Northern stars

May 2, 2019 | Categorized in: | By: Deborah Kilcollins

In December in this space, we wrote about Sri Lanka’s nonprofit Jetwing Youth Development Program (JYDP), which helps train children of war in northern Sri Lanka to enter the hospitality industry. It offers a hand up with free training that teaches them skills to become part of the globally expanding hospitality industry.

The Spirit of Big Five Foundation supports this project because it offers positive solutions to chronic poverty and unemployment to the most disadvantaged youth in the country. These kids need jobs to help them climb out of the poverty pit they have fallen into by the happenstance of birth.

JYDP has been opening doors into that field since 2006, first at Jetwing Vil Uyana property in Sigiriya and later expanding their programs to other areas of the island including Negombo, Galle, Hambantota, Passikudah, Jaffna and Nuwara Eliya.

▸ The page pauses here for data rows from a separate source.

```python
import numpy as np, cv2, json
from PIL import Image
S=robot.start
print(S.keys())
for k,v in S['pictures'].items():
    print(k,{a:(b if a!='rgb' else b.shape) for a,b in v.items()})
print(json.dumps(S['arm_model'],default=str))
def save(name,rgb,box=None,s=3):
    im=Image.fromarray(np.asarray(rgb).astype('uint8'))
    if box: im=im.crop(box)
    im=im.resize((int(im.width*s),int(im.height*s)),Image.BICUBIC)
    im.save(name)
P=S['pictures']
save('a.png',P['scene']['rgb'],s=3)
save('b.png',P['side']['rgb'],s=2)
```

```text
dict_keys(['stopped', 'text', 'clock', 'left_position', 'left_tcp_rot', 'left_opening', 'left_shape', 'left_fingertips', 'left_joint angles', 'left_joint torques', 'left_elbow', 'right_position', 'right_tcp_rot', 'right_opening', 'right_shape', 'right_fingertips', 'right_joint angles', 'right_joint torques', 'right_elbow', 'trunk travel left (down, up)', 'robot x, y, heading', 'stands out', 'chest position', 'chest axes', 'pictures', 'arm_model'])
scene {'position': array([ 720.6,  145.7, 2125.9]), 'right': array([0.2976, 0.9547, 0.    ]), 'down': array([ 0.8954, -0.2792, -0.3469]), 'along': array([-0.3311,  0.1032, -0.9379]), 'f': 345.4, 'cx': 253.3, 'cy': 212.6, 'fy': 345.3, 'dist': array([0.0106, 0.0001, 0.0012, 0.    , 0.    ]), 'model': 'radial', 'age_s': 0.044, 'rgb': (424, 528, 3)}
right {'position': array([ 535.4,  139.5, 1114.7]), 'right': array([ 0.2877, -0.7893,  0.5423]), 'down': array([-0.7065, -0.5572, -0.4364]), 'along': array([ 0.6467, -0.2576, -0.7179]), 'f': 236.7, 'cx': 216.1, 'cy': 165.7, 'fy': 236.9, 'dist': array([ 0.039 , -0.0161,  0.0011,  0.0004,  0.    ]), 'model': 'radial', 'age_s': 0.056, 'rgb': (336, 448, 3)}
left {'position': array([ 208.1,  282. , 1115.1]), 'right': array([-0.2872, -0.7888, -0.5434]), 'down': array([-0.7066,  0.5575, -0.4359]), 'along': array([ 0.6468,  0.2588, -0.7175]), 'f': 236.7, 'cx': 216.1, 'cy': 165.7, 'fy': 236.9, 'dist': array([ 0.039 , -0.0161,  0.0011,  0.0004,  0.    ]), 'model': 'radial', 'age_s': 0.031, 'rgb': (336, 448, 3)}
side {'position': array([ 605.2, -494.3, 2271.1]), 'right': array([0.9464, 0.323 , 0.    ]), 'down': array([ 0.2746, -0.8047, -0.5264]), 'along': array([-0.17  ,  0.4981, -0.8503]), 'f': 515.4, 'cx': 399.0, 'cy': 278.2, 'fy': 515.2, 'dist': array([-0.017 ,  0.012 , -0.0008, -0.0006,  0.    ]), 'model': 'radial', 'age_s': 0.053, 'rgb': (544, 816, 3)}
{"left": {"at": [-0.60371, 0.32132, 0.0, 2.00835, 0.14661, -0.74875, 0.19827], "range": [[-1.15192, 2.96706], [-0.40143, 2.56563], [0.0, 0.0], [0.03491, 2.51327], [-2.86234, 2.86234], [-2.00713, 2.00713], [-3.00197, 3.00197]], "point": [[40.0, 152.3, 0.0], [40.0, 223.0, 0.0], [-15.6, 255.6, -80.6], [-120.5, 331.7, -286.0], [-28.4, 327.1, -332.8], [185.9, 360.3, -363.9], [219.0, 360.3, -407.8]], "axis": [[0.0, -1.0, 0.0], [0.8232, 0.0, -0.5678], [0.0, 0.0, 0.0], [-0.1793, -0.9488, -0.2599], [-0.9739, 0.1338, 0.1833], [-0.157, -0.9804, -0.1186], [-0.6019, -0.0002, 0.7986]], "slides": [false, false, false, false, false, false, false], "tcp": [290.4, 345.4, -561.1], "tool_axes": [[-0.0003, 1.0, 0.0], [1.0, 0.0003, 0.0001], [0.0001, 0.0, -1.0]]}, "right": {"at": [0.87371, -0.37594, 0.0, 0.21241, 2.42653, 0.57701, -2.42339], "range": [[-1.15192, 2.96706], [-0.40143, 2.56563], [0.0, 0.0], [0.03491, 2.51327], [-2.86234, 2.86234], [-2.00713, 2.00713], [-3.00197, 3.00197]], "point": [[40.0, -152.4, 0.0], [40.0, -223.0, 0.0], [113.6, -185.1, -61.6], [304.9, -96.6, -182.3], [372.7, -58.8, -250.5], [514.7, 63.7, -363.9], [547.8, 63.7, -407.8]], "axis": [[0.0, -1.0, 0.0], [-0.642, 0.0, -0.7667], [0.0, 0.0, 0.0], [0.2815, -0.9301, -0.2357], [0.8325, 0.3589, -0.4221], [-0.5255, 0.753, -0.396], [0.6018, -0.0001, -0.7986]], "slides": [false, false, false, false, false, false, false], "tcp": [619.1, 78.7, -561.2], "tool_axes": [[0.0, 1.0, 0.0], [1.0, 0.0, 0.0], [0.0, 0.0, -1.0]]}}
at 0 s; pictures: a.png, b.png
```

Our latest update shows that the Spirit of Big Five is supporting training for 53 students, paying for training for eight students at Jetwing Yala; 37 at Jetwing Lighthouse; and another eight students at Jetwing Vil Uyana.

The goal in replicating this program across the island has been to provide the Sri Lankan hotel industry with adequately trained entry-level employees, while simultaneously involving local communities by providing local youth who successfully complete the program and go on to find employment.

The program began as a community inclusive initiative to address the challenge of youth unemployment and has now evolved into a sustainable solution to the shortage of employees in the hospitality industry. More than 25 such projects have been completed around the island in the last 12 years. Projects such as this are more important today as the country works to regain its footing after recent civil unrest.

This project has a special meaning for Big Five’s CEO, Mahen Sanghrajka, because he, too, began his career in travel by training in hotel management in Nairobi, Kenya.

“I am always heartened when I see programs offering young people this kind of training. It gives them a stake in their own future,” said Sanghrajka.